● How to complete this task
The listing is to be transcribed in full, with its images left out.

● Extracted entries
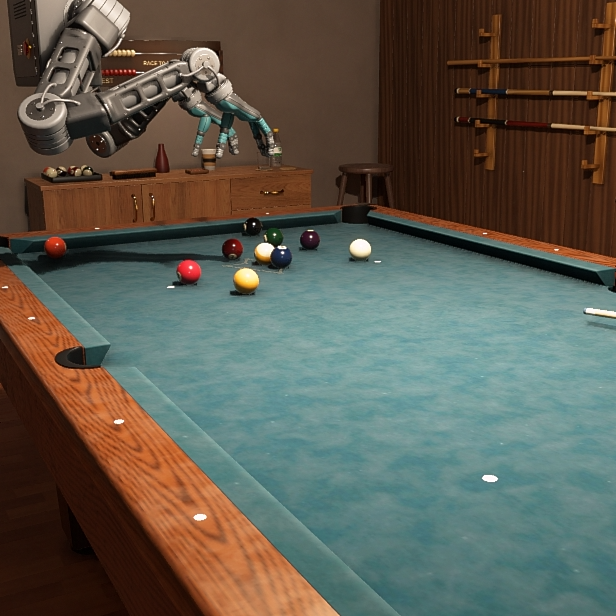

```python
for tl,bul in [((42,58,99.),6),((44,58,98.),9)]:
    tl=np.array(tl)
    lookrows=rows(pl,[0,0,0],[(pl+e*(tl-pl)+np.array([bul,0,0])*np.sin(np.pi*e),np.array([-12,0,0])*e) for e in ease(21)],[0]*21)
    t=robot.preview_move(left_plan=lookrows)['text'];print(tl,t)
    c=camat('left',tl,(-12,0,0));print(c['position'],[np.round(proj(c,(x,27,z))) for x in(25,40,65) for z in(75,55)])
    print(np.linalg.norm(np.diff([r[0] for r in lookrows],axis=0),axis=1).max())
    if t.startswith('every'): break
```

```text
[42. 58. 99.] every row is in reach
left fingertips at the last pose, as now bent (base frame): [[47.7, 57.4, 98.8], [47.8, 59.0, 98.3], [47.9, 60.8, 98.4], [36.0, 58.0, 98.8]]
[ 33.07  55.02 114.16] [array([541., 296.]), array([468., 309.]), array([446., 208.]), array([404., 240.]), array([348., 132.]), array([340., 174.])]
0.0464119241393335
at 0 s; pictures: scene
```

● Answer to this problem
```python
for tl,bul in [((42,58,99.),6),((44,58,98.),9)]:
    tl=np.array(tl)
    lookrows=rows(pl,[0,0,0],[(pl+e*(tl-pl)+np.array([bul,0,0])*np.sin(np.pi*e),np.array([-12,0,0])*e) for e in ease(21)],[0]*21)
    t=robot.preview_move(left_plan=lookrows)['text'];print(tl,t)
    c=camat('left',tl,(-12,0,0));print(c['position'],[np.round(proj(c,(x,27,z))) for x in(25,40,65) for z in(75,55)])
    print(np.linalg.norm(np.diff([r[0] for r in lookrows],axis=0),axis=1).max())
    if t.startswith('every'): break
```

```text
[42. 58. 99.] every row is in reach
left fingertips at the last pose, as now bent (base frame): [[47.7, 57.4, 98.8], [47.8, 59.0, 98.3], [47.9, 60.8, 98.4], [36.0, 58.0, 98.8]]
[ 33.07  55.02 114.16] [array([541., 296.]), array([468., 309.]), array([446., 208.]), array([404., 240.]), array([348., 132.]), array([340., 174.])]
0.0464119241393335
at 0 s; pictures: scene
```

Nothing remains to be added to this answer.